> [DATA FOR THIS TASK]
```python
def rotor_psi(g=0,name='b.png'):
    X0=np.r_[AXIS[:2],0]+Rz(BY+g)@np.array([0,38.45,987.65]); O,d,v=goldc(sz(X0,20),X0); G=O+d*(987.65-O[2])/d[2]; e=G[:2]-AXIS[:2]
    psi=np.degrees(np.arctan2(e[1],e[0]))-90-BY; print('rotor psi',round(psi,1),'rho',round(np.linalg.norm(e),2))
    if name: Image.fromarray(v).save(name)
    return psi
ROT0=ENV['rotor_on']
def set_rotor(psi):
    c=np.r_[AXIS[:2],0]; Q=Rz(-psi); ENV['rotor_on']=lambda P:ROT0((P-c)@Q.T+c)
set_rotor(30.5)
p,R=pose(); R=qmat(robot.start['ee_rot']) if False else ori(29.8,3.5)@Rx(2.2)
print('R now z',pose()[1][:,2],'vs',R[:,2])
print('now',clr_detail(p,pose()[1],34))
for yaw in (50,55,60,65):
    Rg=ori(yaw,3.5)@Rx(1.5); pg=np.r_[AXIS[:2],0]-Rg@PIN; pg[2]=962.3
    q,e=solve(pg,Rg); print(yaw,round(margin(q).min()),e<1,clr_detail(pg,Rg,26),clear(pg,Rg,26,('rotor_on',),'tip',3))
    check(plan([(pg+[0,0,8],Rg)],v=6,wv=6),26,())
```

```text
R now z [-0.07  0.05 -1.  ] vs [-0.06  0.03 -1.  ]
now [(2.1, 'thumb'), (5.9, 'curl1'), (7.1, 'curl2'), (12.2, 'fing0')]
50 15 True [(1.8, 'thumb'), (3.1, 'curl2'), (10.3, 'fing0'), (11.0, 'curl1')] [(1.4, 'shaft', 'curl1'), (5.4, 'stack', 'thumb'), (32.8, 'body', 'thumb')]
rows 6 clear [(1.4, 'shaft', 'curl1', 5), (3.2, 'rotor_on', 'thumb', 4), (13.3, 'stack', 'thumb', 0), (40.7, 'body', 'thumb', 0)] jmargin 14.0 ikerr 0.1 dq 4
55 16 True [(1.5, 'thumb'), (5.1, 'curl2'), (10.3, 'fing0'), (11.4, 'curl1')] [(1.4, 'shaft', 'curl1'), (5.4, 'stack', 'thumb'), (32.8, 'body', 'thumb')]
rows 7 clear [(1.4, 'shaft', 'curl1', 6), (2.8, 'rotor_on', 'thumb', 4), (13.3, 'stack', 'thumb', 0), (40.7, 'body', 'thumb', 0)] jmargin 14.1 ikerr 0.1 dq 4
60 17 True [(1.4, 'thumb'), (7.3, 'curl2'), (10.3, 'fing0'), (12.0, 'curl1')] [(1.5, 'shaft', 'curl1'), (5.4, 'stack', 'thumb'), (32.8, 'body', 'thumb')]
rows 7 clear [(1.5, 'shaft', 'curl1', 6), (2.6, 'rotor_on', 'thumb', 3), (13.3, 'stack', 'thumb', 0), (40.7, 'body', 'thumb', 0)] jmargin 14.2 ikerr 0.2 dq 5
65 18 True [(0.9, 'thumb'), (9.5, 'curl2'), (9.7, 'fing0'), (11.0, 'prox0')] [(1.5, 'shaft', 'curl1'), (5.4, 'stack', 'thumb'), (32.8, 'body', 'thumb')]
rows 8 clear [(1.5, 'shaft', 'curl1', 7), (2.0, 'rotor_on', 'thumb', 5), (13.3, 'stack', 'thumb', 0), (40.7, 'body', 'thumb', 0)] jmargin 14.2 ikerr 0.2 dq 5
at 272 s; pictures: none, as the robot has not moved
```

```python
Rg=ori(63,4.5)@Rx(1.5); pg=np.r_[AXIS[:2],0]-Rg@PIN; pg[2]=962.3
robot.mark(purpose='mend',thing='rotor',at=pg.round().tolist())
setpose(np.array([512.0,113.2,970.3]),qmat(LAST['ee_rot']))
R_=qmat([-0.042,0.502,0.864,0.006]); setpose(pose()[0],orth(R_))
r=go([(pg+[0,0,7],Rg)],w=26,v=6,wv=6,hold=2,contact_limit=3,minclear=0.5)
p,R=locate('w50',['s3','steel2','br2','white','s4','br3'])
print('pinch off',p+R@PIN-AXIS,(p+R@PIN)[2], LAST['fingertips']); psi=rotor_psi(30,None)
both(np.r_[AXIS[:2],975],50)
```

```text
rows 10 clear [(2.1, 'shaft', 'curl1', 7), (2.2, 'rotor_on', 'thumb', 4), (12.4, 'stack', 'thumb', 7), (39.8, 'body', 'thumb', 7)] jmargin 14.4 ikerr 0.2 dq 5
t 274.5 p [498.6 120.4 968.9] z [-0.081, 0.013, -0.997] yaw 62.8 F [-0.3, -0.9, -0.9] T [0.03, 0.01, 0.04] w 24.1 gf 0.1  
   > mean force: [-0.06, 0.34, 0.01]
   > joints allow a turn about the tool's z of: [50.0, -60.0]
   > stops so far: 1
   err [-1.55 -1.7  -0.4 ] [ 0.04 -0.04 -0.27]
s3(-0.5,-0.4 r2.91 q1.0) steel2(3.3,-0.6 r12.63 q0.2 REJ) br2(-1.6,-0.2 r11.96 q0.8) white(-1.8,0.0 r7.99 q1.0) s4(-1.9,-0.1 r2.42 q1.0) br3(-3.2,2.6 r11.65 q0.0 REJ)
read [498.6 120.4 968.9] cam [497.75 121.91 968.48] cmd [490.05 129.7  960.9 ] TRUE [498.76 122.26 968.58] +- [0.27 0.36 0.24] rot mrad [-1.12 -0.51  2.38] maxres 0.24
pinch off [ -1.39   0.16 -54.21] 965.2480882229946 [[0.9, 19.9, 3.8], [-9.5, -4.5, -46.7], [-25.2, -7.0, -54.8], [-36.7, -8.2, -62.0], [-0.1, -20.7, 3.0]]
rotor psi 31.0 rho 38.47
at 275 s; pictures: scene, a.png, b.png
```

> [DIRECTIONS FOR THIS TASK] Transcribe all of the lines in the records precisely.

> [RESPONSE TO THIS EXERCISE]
```python
def rotor_psi(g=0,name='b.png'):
    X0=np.r_[AXIS[:2],0]+Rz(BY+g)@np.array([0,38.45,987.65]); O,d,v=goldc(sz(X0,20),X0); G=O+d*(987.65-O[2])/d[2]; e=G[:2]-AXIS[:2]
    psi=np.degrees(np.arctan2(e[1],e[0]))-90-BY; print('rotor psi',round(psi,1),'rho',round(np.linalg.norm(e),2))
    if name: Image.fromarray(v).save(name)
    return psi
ROT0=ENV['rotor_on']
def set_rotor(psi):
    c=np.r_[AXIS[:2],0]; Q=Rz(-psi); ENV['rotor_on']=lambda P:ROT0((P-c)@Q.T+c)
set_rotor(30.5)
p,R=pose(); R=qmat(robot.start['ee_rot']) if False else ori(29.8,3.5)@Rx(2.2)
print('R now z',pose()[1][:,2],'vs',R[:,2])
print('now',clr_detail(p,pose()[1],34))
for yaw in (50,55,60,65):
    Rg=ori(yaw,3.5)@Rx(1.5); pg=np.r_[AXIS[:2],0]-Rg@PIN; pg[2]=962.3
    q,e=solve(pg,Rg); print(yaw,round(margin(q).min()),e<1,clr_detail(pg,Rg,26),clear(pg,Rg,26,('rotor_on',),'tip',3))
    check(plan([(pg+[0,0,8],Rg)],v=6,wv=6),26,())
```

```text
R now z [-0.07  0.05 -1.  ] vs [-0.06  0.03 -1.  ]
now [(2.1, 'thumb'), (5.9, 'curl1'), (7.1, 'curl2'), (12.2, 'fing0')]
50 15 True [(1.8, 'thumb'), (3.1, 'curl2'), (10.3, 'fing0'), (11.0, 'curl1')] [(1.4, 'shaft', 'curl1'), (5.4, 'stack', 'thumb'), (32.8, 'body', 'thumb')]
rows 6 clear [(1.4, 'shaft', 'curl1', 5), (3.2, 'rotor_on', 'thumb', 4), (13.3, 'stack', 'thumb', 0), (40.7, 'body', 'thumb', 0)] jmargin 14.0 ikerr 0.1 dq 4
55 16 True [(1.5, 'thumb'), (5.1, 'curl2'), (10.3, 'fing0'), (11.4, 'curl1')] [(1.4, 'shaft', 'curl1'), (5.4, 'stack', 'thumb'), (32.8, 'body', 'thumb')]
rows 7 clear [(1.4, 'shaft', 'curl1', 6), (2.8, 'rotor_on', 'thumb', 4), (13.3, 'stack', 'thumb', 0), (40.7, 'body', 'thumb', 0)] jmargin 14.1 ikerr 0.1 dq 4
60 17 True [(1.4, 'thumb'), (7.3, 'curl2'), (10.3, 'fing0'), (12.0, 'curl1')] [(1.5, 'shaft', 'curl1'), (5.4, 'stack', 'thumb'), (32.8, 'body', 'thumb')]
rows 7 clear [(1.5, 'shaft', 'curl1', 6), (2.6, 'rotor_on', 'thumb', 3), (13.3, 'stack', 'thumb', 0), (40.7, 'body', 'thumb', 0)] jmargin 14.2 ikerr 0.2 dq 5
65 18 True [(0.9, 'thumb'), (9.5, 'curl2'), (9.7, 'fing0'), (11.0, 'prox0')] [(1.5, 'shaft', 'curl1'), (5.4, 'stack', 'thumb'), (32.8, 'body', 'thumb')]
rows 8 clear [(1.5, 'shaft', 'curl1', 7), (2.0, 'rotor_on', 'thumb', 5), (13.3, 'stack', 'thumb', 0), (40.7, 'body', 'thumb', 0)] jmargin 14.2 ikerr 0.2 dq 5
at 272 s; pictures: none, as the robot has not moved
```

```python
Rg=ori(63,4.5)@Rx(1.5); pg=np.r_[AXIS[:2],0]-Rg@PIN; pg[2]=962.3
robot.mark(purpose='mend',thing='rotor',at=pg.round().tolist())
setpose(np.array([512.0,113.2,970.3]),qmat(LAST['ee_rot']))
R_=qmat([-0.042,0.502,0.864,0.006]); setpose(pose()[0],orth(R_))
r=go([(pg+[0,0,7],Rg)],w=26,v=6,wv=6,hold=2,contact_limit=3,minclear=0.5)
p,R=locate('w50',['s3','steel2','br2','white','s4','br3'])
print('pinch off',p+R@PIN-AXIS,(p+R@PIN)[2], LAST['fingertips']); psi=rotor_psi(30,None)
both(np.r_[AXIS[:2],975],50)
```

```text
rows 10 clear [(2.1, 'shaft', 'curl1', 7), (2.2, 'rotor_on', 'thumb', 4), (12.4, 'stack', 'thumb', 7), (39.8, 'body', 'thumb', 7)] jmargin 14.4 ikerr 0.2 dq 5
t 274.5 p [498.6 120.4 968.9] z [-0.081, 0.013, -0.997] yaw 62.8 F [-0.3, -0.9, -0.9] T [0.03, 0.01, 0.04] w 24.1 gf 0.1  
   > mean force: [-0.06, 0.34, 0.01]
   > joints allow a turn about the tool's z of: [50.0, -60.0]
   > stops so far: 1
   err [-1.55 -1.7  -0.4 ] [ 0.04 -0.04 -0.27]
s3(-0.5,-0.4 r2.91 q1.0) steel2(3.3,-0.6 r12.63 q0.2 REJ) br2(-1.6,-0.2 r11.96 q0.8) white(-1.8,0.0 r7.99 q1.0) s4(-1.9,-0.1 r2.42 q1.0) br3(-3.2,2.6 r11.65 q0.0 REJ)
read [498.6 120.4 968.9] cam [497.75 121.91 968.48] cmd [490.05 129.7  960.9 ] TRUE [498.76 122.26 968.58] +- [0.27 0.36 0.24] rot mrad [-1.12 -0.51  2.38] maxres 0.24
pinch off [ -1.39   0.16 -54.21] 965.2480882229946 [[0.9, 19.9, 3.8], [-9.5, -4.5, -46.7], [-25.2, -7.0, -54.8], [-36.7, -8.2, -62.0], [-0.1, -20.7, 3.0]]
rotor psi 31.0 rho 38.47
at 275 s; pictures: scene, a.png, b.png
```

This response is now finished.